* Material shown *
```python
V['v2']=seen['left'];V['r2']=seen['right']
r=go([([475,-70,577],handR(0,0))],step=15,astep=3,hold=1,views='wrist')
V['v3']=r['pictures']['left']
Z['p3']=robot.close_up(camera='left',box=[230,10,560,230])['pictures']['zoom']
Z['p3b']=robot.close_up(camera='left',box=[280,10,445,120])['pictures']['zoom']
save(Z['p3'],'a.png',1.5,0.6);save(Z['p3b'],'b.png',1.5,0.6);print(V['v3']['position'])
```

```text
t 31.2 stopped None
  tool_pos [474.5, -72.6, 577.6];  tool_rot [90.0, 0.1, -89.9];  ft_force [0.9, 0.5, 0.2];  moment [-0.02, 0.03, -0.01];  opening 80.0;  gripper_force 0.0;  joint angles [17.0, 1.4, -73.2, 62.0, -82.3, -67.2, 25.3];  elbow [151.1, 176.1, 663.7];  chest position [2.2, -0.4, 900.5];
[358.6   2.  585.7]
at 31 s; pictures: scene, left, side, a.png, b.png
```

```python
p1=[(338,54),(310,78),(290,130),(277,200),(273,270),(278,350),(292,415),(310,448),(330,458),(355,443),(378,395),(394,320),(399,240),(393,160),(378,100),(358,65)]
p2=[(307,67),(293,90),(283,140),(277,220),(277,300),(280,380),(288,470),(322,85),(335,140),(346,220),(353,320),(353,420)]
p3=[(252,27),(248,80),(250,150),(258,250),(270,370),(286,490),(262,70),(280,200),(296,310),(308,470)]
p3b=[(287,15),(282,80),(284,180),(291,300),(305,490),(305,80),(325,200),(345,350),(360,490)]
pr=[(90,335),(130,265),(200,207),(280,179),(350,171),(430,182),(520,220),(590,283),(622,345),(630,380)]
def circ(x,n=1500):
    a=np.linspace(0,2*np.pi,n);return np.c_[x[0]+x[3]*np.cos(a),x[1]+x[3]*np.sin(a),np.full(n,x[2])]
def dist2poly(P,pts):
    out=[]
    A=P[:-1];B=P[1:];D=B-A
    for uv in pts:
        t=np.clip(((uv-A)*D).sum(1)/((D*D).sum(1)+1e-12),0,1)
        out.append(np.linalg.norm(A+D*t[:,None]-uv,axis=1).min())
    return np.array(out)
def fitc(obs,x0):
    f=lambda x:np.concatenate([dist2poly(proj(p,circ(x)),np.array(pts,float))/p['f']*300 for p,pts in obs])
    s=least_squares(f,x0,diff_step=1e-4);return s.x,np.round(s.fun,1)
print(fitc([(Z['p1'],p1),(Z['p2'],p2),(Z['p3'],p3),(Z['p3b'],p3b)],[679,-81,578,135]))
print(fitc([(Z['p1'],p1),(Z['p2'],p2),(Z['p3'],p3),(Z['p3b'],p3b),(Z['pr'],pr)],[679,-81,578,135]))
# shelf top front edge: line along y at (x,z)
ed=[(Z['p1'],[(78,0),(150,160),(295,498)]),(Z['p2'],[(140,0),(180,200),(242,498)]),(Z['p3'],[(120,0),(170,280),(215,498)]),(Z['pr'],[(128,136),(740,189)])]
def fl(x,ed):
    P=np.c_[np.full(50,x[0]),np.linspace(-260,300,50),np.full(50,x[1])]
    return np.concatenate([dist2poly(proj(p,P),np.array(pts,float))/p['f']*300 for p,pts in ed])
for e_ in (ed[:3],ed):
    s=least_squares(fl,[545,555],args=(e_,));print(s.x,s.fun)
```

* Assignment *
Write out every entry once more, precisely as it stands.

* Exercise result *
```python
V['v2']=seen['left'];V['r2']=seen['right']
r=go([([475,-70,577],handR(0,0))],step=15,astep=3,hold=1,views='wrist')
V['v3']=r['pictures']['left']
Z['p3']=robot.close_up(camera='left',box=[230,10,560,230])['pictures']['zoom']
Z['p3b']=robot.close_up(camera='left',box=[280,10,445,120])['pictures']['zoom']
save(Z['p3'],'a.png',1.5,0.6);save(Z['p3b'],'b.png',1.5,0.6);print(V['v3']['position'])
```

```text
t 31.2 stopped None
  tool_pos [474.5, -72.6, 577.6];  tool_rot [90.0, 0.1, -89.9];  ft_force [0.9, 0.5, 0.2];  moment [-0.02, 0.03, -0.01];  opening 80.0;  gripper_force 0.0;  joint angles [17.0, 1.4, -73.2, 62.0, -82.3, -67.2, 25.3];  elbow [151.1, 176.1, 663.7];  chest position [2.2, -0.4, 900.5];
[358.6   2.  585.7]
at 31 s; pictures: scene, left, side, a.png, b.png
```

```python
p1=[(338,54),(310,78),(290,130),(277,200),(273,270),(278,350),(292,415),(310,448),(330,458),(355,443),(378,395),(394,320),(399,240),(393,160),(378,100),(358,65)]
p2=[(307,67),(293,90),(283,140),(277,220),(277,300),(280,380),(288,470),(322,85),(335,140),(346,220),(353,320),(353,420)]
p3=[(252,27),(248,80),(250,150),(258,250),(270,370),(286,490),(262,70),(280,200),(296,310),(308,470)]
p3b=[(287,15),(282,80),(284,180),(291,300),(305,490),(305,80),(325,200),(345,350),(360,490)]
pr=[(90,335),(130,265),(200,207),(280,179),(350,171),(430,182),(520,220),(590,283),(622,345),(630,380)]
def circ(x,n=1500):
    a=np.linspace(0,2*np.pi,n);return np.c_[x[0]+x[3]*np.cos(a),x[1]+x[3]*np.sin(a),np.full(n,x[2])]
def dist2poly(P,pts):
    out=[]
    A=P[:-1];B=P[1:];D=B-A
    for uv in pts:
        t=np.clip(((uv-A)*D).sum(1)/((D*D).sum(1)+1e-12),0,1)
        out.append(np.linalg.norm(A+D*t[:,None]-uv,axis=1).min())
    return np.array(out)
def fitc(obs,x0):
    f=lambda x:np.concatenate([dist2poly(proj(p,circ(x)),np.array(pts,float))/p['f']*300 for p,pts in obs])
    s=least_squares(f,x0,diff_step=1e-4);return s.x,np.round(s.fun,1)
print(fitc([(Z['p1'],p1),(Z['p2'],p2),(Z['p3'],p3),(Z['p3b'],p3b)],[679,-81,578,135]))
print(fitc([(Z['p1'],p1),(Z['p2'],p2),(Z['p3'],p3),(Z['p3b'],p3b),(Z['pr'],pr)],[679,-81,578,135]))
# shelf top front edge: line along y at (x,z)
ed=[(Z['p1'],[(78,0),(150,160),(295,498)]),(Z['p2'],[(140,0),(180,200),(242,498)]),(Z['p3'],[(120,0),(170,280),(215,498)]),(Z['pr'],[(128,136),(740,189)])]
def fl(x,ed):
    P=np.c_[np.full(50,x[0]),np.linspace(-260,300,50),np.full(50,x[1])]
    return np.concatenate([dist2poly(proj(p,P),np.array(pts,float))/p['f']*300 for p,pts in ed])
for e_ in (ed[:3],ed):
    s=least_squares(fl,[545,555],args=(e_,));print(s.x,s.fun)
```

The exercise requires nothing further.